Colleen Doran restarted A Distant Soil at Aria Press and it was later picked up at Image. It's continued there and also appeared as a webcomic. A Distant Soil is a lavish space opera with fantasy elements --- right down to characters pulled from Arthurian legends. It begins with a young girl who's secretly the heir to an alien religion, but it spins out from there into a wide-reaching multi-planet saga with themes of identity and sexuality. It featured queer characters long before that was common in comics, including Seren and D'Mer, a gay male couple who are the romantic leads of the series.
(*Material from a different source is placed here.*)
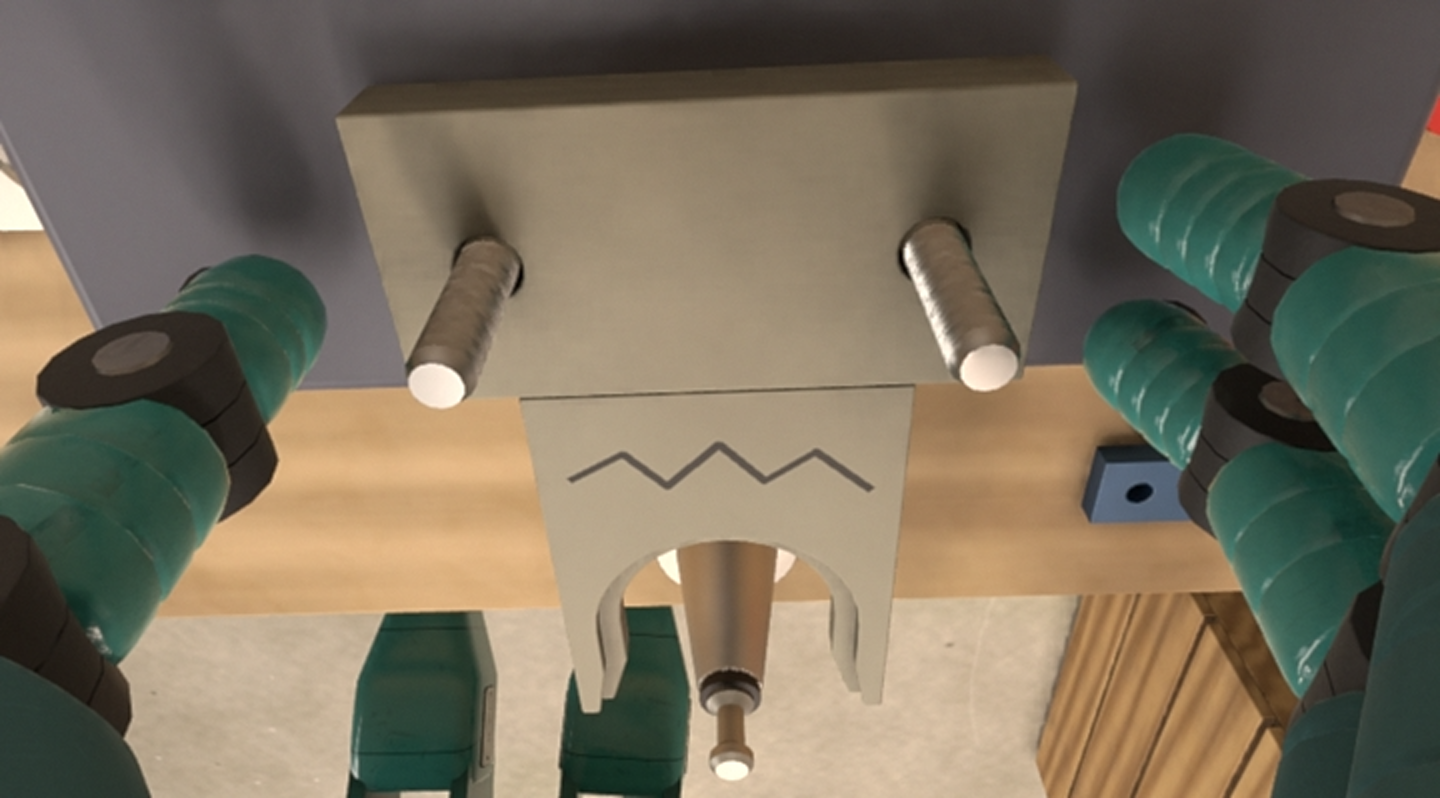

Along the way, Doran was noticed by DC Comics, leading to her artwork appearing in Wonder Woman, Legion of Super-Heroes, and Neil Gaiman's Sandman, among other books. Sandman also featured a character named Thessaly, whose appearance and demeanor were based on Doran herself. It seems likely that the fierce inner strength concealed behind Thessaly's timid bookishness also owes something to Colleen Doran --- but the latter is not an immortal witch, so far as we know.
Doran's most memorable work on Sandman was a story called "Facades," which focused on a character from the 1960s Metamorpho comics named Urania Blackwell, also know as the superhero Element Girl, who had become suicidal and agoraphobic. The issue featured an early appearance by Death, and while Mike Dringenberg was the artist who created her visual style, the particular smile and easygoing mannerisms that Doran gave her turned out to be very influential on future versions of the character.
An influential artist, especially in fantasy and sci fi comics, Doran was one of the first women to write and draw her own comic book. The industry and the artform both owe her a debt for the gorgeous work she done, and for the path that she forged into the field for women with their own ideas.